LEGO Cybertruck pushes past 10,000
The LEGO Cybertruck is the brainchild of a long-time electric vehicle fan who goes by the Twitter handle BrickinNick. He says that while the Cyberpunk design of Tesla’s upcoming pickup truck isn’t for everyone, it has many features that lend itself well to a LEGO build.
“As of yet, EVs have only been marginally represented in the LEGO set catalog,” BrickinNick says. “The striking yet fun design of this LEGO Cybertruck would be an amazing way to get kids and adults alike excited about EVs and all the good they can do for our environment.”
10,000 Supporters. WE DID IT FRIENDS! The incredible excitement & support from all of you has been beyond amazing!

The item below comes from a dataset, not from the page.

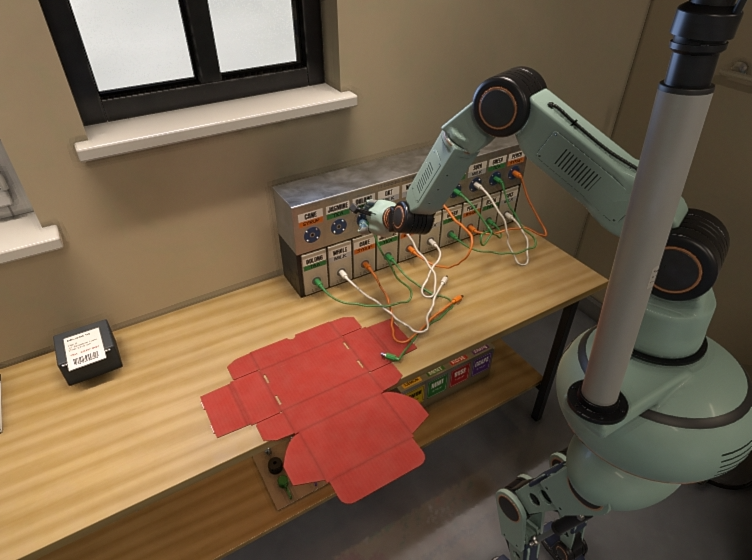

To think that our LEGO Cybertruck has a chance of becoming a real set is mind-boggling. Regardless of what happens, I’ll never be able to thank you all enough 💜 pic.twitter.com/iRK6js015L
— BrickinNick (@BrickinNick) January 19, 2020
LEGO Cybertruck with fully functioning features
BrickinNick’s submission has a front trunk and tailgate function but hopes to integrate several other features, including opening doors, a fold or slide-out ramp, opening charging ports, a full interior, steering, and suspension. He also plans to include a two-seater Tesla ATV as an accessory.
In his latest update, BrickinNick included a display stand featuring Elon Musk and Cybertruck designer Franz von Holzhausen, with the latter holding a sledgehammer and a steel ball to poke fun at the mishap during the Cybertruck unveiling in November.
The display also comes with a mini Cybertruck. For fans who can’t wait for LEGO to come out with an official LEGO Cybertruck kit, you can check out BrickinNick’s tutorial on how to build a mini Cybertruck below.
Other Tesla-inspired LEGO creations
LEGO launched its Ideas program to encourage fans to submit their own brick-built creations. If their ideas are approved, creators are expected to gather support for their designs.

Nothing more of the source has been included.